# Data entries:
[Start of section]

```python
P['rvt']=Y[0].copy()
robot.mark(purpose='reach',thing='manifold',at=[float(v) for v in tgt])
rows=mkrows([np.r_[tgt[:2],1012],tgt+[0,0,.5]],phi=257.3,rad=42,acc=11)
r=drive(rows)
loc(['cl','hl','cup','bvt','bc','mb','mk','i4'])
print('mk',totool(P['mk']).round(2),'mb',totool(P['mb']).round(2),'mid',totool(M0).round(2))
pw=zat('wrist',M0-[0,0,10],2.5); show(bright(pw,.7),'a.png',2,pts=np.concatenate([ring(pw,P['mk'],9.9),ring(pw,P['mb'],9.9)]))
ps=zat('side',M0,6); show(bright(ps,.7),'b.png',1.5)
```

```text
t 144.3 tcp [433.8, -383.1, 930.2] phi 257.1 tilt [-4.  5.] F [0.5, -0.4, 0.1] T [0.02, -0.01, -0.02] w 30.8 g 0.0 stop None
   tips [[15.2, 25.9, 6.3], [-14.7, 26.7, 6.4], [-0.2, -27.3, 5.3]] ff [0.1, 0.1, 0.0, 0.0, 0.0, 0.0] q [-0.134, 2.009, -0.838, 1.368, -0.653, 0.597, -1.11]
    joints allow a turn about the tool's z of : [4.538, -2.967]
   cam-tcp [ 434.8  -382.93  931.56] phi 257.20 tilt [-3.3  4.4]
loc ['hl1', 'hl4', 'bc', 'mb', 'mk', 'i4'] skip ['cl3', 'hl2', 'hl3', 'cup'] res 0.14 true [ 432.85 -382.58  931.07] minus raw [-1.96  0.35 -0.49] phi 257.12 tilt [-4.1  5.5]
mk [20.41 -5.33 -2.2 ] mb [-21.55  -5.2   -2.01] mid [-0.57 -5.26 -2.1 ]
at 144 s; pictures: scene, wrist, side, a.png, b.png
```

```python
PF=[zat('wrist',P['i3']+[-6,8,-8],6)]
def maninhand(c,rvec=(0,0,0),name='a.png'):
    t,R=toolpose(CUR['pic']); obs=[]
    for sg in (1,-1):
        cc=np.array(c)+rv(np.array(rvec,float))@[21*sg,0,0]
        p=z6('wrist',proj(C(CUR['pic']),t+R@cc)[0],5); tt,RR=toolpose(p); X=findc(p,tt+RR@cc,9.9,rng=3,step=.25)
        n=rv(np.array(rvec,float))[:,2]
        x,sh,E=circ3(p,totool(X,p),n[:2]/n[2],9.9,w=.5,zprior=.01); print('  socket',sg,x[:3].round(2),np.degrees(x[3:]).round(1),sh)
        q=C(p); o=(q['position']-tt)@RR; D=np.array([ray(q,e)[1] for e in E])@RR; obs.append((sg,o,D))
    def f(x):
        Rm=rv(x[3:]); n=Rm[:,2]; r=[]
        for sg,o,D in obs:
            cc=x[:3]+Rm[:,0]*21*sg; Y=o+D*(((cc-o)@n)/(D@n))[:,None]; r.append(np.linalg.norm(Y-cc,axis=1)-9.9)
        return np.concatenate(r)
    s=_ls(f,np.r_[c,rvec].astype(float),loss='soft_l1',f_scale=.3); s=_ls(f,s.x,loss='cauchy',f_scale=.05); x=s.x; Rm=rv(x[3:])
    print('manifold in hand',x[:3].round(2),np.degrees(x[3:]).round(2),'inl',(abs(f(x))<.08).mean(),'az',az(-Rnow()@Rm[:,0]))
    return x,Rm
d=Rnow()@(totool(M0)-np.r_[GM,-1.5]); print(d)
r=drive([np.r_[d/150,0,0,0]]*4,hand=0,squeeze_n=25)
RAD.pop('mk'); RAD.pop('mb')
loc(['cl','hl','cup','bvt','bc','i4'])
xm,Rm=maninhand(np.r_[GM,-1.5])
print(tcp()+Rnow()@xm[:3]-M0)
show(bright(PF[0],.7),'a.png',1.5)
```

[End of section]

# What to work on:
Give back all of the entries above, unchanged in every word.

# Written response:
```python
P['rvt']=Y[0].copy()
robot.mark(purpose='reach',thing='manifold',at=[float(v) for v in tgt])
rows=mkrows([np.r_[tgt[:2],1012],tgt+[0,0,.5]],phi=257.3,rad=42,acc=11)
r=drive(rows)
loc(['cl','hl','cup','bvt','bc','mb','mk','i4'])
print('mk',totool(P['mk']).round(2),'mb',totool(P['mb']).round(2),'mid',totool(M0).round(2))
pw=zat('wrist',M0-[0,0,10],2.5); show(bright(pw,.7),'a.png',2,pts=np.concatenate([ring(pw,P['mk'],9.9),ring(pw,P['mb'],9.9)]))
ps=zat('side',M0,6); show(bright(ps,.7),'b.png',1.5)
```

```text
t 144.3 tcp [433.8, -383.1, 930.2] phi 257.1 tilt [-4.  5.] F [0.5, -0.4, 0.1] T [0.02, -0.01, -0.02] w 30.8 g 0.0 stop None
   tips [[15.2, 25.9, 6.3], [-14.7, 26.7, 6.4], [-0.2, -27.3, 5.3]] ff [0.1, 0.1, 0.0, 0.0, 0.0, 0.0] q [-0.134, 2.009, -0.838, 1.368, -0.653, 0.597, -1.11]
    joints allow a turn about the tool's z of : [4.538, -2.967]
   cam-tcp [ 434.8  -382.93  931.56] phi 257.20 tilt [-3.3  4.4]
loc ['hl1', 'hl4', 'bc', 'mb', 'mk', 'i4'] skip ['cl3', 'hl2', 'hl3', 'cup'] res 0.14 true [ 432.85 -382.58  931.07] minus raw [-1.96  0.35 -0.49] phi 257.12 tilt [-4.1  5.5]
mk [20.41 -5.33 -2.2 ] mb [-21.55  -5.2   -2.01] mid [-0.57 -5.26 -2.1 ]
at 144 s; pictures: scene, wrist, side, a.png, b.png
```

```python
PF=[zat('wrist',P['i3']+[-6,8,-8],6)]
def maninhand(c,rvec=(0,0,0),name='a.png'):
    t,R=toolpose(CUR['pic']); obs=[]
    for sg in (1,-1):
        cc=np.array(c)+rv(np.array(rvec,float))@[21*sg,0,0]
        p=z6('wrist',proj(C(CUR['pic']),t+R@cc)[0],5); tt,RR=toolpose(p); X=findc(p,tt+RR@cc,9.9,rng=3,step=.25)
        n=rv(np.array(rvec,float))[:,2]
        x,sh,E=circ3(p,totool(X,p),n[:2]/n[2],9.9,w=.5,zprior=.01); print('  socket',sg,x[:3].round(2),np.degrees(x[3:]).round(1),sh)
        q=C(p); o=(q['position']-tt)@RR; D=np.array([ray(q,e)[1] for e in E])@RR; obs.append((sg,o,D))
    def f(x):
        Rm=rv(x[3:]); n=Rm[:,2]; r=[]
        for sg,o,D in obs:
            cc=x[:3]+Rm[:,0]*21*sg; Y=o+D*(((cc-o)@n)/(D@n))[:,None]; r.append(np.linalg.norm(Y-cc,axis=1)-9.9)
        return np.concatenate(r)
    s=_ls(f,np.r_[c,rvec].astype(float),loss='soft_l1',f_scale=.3); s=_ls(f,s.x,loss='cauchy',f_scale=.05); x=s.x; Rm=rv(x[3:])
    print('manifold in hand',x[:3].round(2),np.degrees(x[3:]).round(2),'inl',(abs(f(x))<.08).mean(),'az',az(-Rnow()@Rm[:,0]))
    return x,Rm
d=Rnow()@(totool(M0)-np.r_[GM,-1.5]); print(d)
r=drive([np.r_[d/150,0,0,0]]*4,hand=0,squeeze_n=25)
RAD.pop('mk'); RAD.pop('mb')
loc(['cl','hl','cup','bvt','bc','i4'])
xm,Rm=maninhand(np.r_[GM,-1.5])
print(tcp()+Rnow()@xm[:3]-M0)
show(bright(PF[0],.7),'a.png',1.5)
```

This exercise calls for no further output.